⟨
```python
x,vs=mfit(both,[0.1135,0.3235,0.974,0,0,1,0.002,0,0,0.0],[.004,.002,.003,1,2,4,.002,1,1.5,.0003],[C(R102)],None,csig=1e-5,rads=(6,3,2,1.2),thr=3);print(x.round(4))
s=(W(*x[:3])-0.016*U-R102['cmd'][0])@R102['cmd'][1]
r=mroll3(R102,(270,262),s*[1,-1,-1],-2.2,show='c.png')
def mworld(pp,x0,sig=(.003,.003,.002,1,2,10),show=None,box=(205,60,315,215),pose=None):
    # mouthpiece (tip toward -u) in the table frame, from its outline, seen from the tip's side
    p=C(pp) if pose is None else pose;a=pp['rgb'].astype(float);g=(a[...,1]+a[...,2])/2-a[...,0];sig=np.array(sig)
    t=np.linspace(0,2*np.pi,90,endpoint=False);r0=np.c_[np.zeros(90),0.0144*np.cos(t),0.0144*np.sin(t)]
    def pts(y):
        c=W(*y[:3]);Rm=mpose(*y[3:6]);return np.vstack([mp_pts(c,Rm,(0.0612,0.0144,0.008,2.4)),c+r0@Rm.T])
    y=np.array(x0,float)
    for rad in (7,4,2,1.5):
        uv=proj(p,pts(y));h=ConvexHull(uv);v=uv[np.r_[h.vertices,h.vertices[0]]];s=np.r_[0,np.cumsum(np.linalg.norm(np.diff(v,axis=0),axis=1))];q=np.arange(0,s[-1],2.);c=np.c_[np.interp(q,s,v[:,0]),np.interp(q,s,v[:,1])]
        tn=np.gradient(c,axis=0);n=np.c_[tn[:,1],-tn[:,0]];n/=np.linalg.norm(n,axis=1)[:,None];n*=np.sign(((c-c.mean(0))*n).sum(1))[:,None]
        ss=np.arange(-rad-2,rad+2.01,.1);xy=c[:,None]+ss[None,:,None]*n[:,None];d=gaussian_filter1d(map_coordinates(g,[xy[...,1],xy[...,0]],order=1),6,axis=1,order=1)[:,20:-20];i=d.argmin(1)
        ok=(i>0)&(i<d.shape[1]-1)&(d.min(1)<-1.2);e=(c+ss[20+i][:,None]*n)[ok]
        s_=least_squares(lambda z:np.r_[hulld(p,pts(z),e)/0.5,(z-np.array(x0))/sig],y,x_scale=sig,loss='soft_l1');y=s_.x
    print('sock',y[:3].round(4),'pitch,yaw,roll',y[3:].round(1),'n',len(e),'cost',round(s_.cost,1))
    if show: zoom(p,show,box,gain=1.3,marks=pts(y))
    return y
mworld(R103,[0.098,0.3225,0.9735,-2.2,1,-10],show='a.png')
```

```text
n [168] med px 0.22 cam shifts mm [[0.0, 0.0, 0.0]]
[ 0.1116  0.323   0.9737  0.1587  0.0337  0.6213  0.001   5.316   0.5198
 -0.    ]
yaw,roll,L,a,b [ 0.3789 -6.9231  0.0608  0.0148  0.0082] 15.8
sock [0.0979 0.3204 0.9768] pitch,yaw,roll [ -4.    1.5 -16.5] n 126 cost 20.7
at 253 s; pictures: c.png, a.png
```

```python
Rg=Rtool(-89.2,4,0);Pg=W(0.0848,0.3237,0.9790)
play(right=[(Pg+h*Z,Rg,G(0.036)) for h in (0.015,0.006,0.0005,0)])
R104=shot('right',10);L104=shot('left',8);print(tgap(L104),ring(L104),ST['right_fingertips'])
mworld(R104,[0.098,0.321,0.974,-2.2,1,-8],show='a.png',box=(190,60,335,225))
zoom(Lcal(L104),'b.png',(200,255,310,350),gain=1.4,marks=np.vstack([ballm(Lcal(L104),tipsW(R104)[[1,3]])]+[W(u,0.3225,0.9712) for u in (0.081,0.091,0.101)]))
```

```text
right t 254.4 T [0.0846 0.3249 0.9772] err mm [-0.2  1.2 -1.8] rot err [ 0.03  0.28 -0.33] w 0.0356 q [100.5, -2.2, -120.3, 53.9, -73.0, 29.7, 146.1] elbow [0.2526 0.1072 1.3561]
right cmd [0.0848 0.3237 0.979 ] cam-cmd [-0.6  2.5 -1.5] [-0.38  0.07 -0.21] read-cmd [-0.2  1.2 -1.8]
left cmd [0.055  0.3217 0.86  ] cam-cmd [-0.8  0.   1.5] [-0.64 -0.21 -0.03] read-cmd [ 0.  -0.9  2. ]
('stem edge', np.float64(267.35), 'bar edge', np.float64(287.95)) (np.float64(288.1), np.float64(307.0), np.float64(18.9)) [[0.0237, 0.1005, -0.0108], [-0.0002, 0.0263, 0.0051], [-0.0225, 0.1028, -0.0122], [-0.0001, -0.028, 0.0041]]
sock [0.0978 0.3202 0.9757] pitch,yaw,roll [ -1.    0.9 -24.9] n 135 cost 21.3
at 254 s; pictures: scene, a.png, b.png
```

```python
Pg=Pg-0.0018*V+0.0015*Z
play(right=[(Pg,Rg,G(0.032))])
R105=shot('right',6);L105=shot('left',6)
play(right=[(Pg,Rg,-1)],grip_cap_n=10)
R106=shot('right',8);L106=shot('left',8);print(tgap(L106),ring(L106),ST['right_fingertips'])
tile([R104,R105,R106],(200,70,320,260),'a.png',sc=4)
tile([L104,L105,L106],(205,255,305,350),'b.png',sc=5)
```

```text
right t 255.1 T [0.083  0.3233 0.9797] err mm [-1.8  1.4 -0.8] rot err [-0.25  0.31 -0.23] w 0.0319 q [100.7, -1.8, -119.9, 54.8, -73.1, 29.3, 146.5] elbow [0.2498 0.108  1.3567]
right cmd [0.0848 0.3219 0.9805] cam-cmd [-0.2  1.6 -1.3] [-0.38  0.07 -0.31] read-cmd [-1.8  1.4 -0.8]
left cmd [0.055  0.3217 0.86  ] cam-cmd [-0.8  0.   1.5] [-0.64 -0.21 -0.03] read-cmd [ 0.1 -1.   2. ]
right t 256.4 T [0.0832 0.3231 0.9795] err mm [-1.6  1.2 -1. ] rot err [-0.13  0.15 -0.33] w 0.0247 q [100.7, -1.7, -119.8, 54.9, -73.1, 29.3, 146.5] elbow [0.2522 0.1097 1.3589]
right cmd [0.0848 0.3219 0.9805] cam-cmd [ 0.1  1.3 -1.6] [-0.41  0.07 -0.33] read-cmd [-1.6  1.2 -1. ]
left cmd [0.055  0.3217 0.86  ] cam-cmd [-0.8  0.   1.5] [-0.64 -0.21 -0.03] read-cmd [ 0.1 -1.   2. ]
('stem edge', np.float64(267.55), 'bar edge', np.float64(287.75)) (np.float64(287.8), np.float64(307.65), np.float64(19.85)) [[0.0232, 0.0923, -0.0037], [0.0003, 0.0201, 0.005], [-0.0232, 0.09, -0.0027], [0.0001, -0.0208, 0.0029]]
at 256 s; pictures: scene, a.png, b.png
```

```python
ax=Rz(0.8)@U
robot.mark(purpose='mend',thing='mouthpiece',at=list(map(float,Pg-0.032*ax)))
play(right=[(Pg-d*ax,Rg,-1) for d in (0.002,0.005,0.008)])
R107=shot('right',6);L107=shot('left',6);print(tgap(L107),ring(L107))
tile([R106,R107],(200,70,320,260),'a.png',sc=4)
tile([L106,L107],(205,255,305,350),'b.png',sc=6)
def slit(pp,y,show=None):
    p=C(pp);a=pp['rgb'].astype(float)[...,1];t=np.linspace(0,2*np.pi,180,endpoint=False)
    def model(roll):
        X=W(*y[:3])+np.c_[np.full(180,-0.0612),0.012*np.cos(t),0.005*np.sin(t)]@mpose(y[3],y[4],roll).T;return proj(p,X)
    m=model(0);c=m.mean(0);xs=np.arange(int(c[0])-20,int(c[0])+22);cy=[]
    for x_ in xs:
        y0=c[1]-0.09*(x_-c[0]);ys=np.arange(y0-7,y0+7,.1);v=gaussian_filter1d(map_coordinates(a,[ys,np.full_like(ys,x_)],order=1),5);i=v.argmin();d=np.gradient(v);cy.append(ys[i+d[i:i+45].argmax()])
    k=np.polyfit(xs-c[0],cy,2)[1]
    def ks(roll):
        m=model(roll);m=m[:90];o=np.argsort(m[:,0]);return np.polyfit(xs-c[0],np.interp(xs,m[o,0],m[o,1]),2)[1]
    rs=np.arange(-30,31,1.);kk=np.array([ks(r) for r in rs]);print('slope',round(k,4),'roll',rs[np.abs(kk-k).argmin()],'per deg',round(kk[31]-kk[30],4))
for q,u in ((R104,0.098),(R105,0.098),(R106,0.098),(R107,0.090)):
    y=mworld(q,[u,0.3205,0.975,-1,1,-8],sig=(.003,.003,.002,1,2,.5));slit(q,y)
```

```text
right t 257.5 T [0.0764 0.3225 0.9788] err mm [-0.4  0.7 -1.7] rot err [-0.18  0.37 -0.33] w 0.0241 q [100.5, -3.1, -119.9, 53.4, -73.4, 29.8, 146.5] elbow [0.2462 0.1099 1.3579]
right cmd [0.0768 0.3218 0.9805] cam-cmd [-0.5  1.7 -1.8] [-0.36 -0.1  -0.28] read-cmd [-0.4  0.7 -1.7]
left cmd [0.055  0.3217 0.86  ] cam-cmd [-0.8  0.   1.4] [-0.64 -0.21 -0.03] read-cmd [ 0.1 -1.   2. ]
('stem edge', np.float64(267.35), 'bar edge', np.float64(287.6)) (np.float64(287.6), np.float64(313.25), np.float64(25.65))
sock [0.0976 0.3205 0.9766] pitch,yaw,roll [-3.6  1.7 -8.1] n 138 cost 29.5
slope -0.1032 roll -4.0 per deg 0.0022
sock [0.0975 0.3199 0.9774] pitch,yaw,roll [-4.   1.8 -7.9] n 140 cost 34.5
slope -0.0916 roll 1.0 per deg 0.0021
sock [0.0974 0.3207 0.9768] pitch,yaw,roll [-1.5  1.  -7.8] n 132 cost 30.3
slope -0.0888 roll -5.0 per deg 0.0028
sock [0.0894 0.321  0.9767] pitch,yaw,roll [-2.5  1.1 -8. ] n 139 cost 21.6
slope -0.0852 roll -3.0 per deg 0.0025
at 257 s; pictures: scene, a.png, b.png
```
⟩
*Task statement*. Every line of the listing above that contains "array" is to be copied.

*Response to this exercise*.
    p=C(pp) if pose is None else pose;a=pp['rgb'].astype(float);g=(a[...,1]+a[...,2])/2-a[...,0];sig=np.array(sig)
    y=np.array(x0,float)
        s_=least_squares(lambda z:np.r_[hulld(p,pts(z),e)/0.5,(z-np.array(x0))/sig],y,x_scale=sig,loss='soft_l1');y=s_.x
    rs=np.arange(-30,31,1.);kk=np.array([ks(r) for r in rs]);print('slope',round(k,4),'roll',rs[np.abs(kk-k).argmin()],'per deg',round(kk[31]-kk[30],4))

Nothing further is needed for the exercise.